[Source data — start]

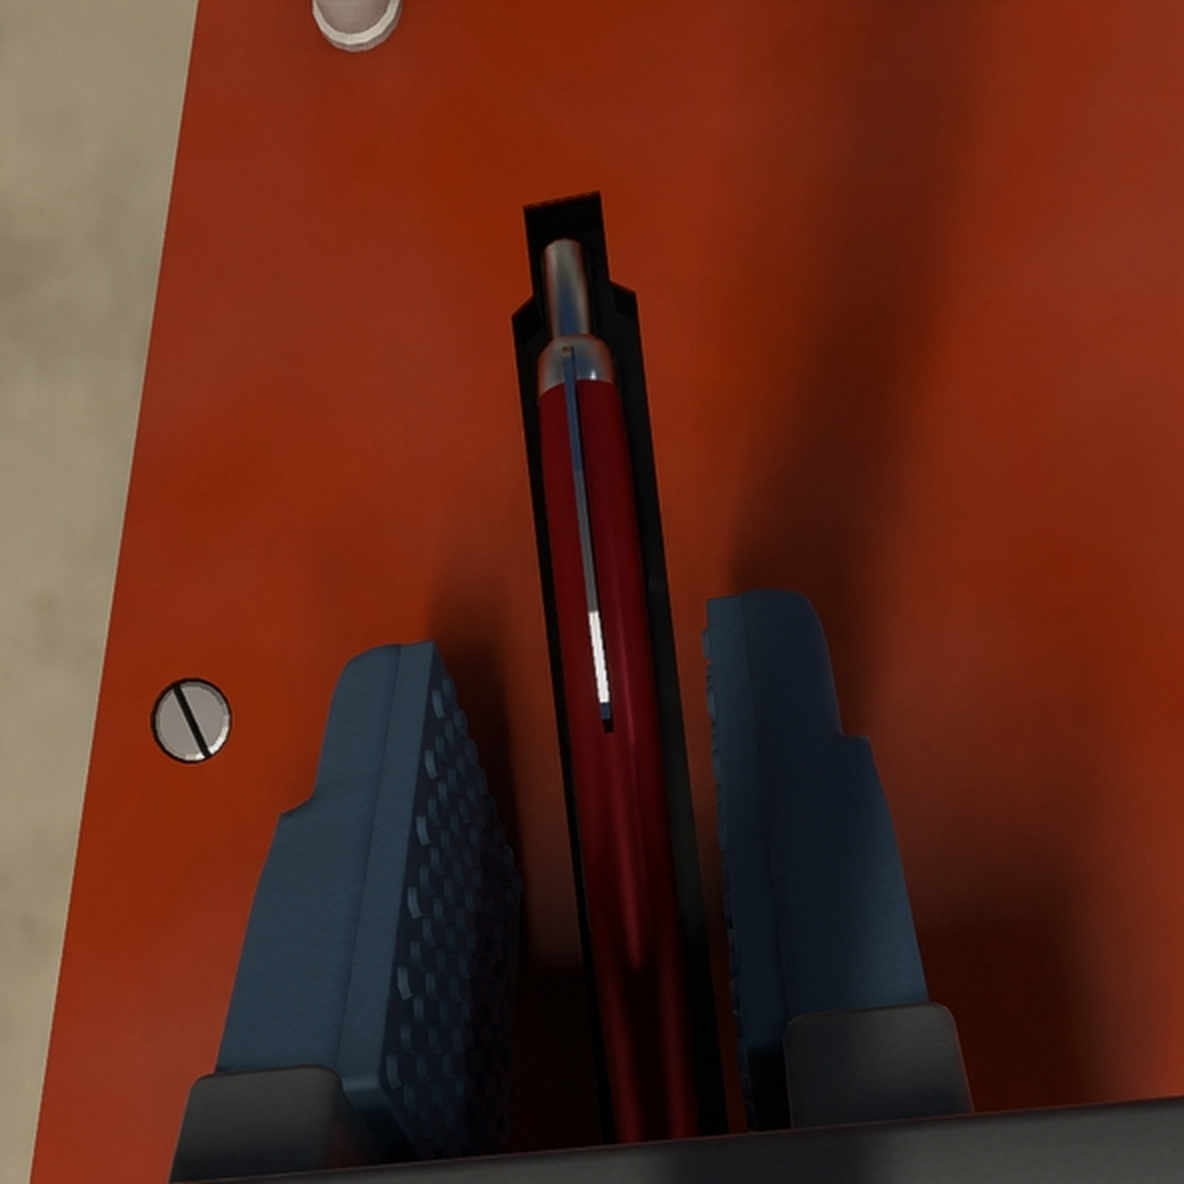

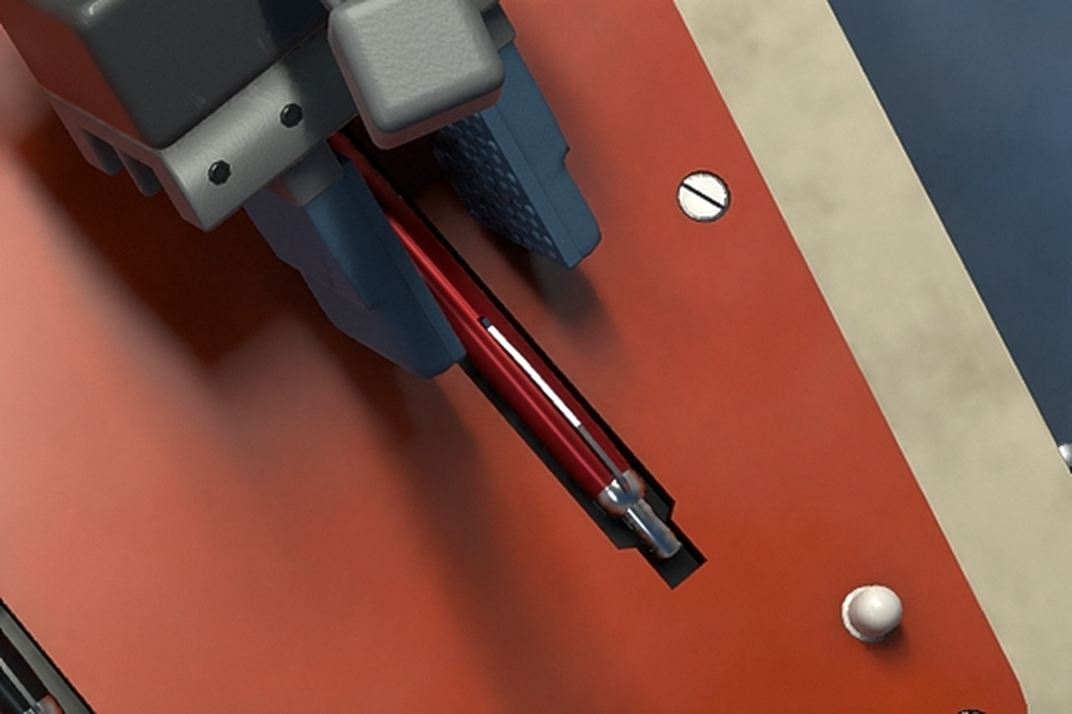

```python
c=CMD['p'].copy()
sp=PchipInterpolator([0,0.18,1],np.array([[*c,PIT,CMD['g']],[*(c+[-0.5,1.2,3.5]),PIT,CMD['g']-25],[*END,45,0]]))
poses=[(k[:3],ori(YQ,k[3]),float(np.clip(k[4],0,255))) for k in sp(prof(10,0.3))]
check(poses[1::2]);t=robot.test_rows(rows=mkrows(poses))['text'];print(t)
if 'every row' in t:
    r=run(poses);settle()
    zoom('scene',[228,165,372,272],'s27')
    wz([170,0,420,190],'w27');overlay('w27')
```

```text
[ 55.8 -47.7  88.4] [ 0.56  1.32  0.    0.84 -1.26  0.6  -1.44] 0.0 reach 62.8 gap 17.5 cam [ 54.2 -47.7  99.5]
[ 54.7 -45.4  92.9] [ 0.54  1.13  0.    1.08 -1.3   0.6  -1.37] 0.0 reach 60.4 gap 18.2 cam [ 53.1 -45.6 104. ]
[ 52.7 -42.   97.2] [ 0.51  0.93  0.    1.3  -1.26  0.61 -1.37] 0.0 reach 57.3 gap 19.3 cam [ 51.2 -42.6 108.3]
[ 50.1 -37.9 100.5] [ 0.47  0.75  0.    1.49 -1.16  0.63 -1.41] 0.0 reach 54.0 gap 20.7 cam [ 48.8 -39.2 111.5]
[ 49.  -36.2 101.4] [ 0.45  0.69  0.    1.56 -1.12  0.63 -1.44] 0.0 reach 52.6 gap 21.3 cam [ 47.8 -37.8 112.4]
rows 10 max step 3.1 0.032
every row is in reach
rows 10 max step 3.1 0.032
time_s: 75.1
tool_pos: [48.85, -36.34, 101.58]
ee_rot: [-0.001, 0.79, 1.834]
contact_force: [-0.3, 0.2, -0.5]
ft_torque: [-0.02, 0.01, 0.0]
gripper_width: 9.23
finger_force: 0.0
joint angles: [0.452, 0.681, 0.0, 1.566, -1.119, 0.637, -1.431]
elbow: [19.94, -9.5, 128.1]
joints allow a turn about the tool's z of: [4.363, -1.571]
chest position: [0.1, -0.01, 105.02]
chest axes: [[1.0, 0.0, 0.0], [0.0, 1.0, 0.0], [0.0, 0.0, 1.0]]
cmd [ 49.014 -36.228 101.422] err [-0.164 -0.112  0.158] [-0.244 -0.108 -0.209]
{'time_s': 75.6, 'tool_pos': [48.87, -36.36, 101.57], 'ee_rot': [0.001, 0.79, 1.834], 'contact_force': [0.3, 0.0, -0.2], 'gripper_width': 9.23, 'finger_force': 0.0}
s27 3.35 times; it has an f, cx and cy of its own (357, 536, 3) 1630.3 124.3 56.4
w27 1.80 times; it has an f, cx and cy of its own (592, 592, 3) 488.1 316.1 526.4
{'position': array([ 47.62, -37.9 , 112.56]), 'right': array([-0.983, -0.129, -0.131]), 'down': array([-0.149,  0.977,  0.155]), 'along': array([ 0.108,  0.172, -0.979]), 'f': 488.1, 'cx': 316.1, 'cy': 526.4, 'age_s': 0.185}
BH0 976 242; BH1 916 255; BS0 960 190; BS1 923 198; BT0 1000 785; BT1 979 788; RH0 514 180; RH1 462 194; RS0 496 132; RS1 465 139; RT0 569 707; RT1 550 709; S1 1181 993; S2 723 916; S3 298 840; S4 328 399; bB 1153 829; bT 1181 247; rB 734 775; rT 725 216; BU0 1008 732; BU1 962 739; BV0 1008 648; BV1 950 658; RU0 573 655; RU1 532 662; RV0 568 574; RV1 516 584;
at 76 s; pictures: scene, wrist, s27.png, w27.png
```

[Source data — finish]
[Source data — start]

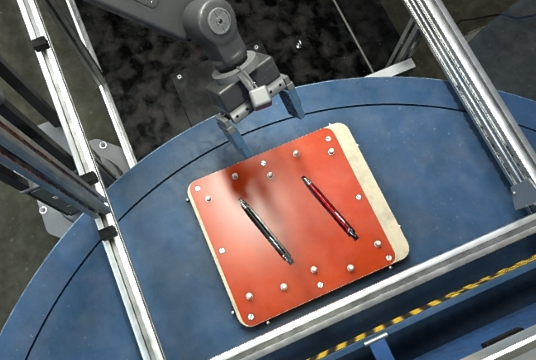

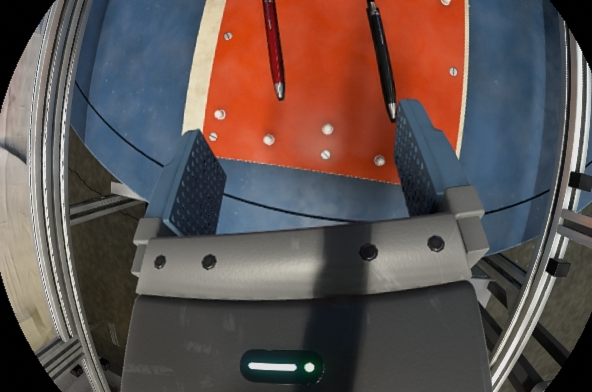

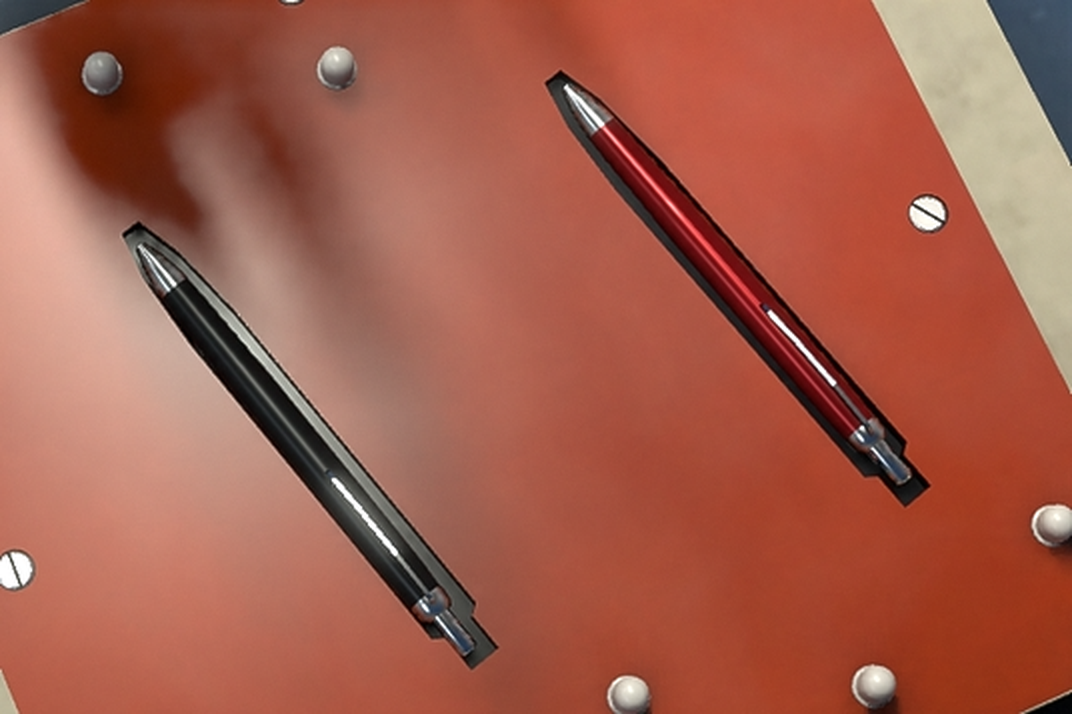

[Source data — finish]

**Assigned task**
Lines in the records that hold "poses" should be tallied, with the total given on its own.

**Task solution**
3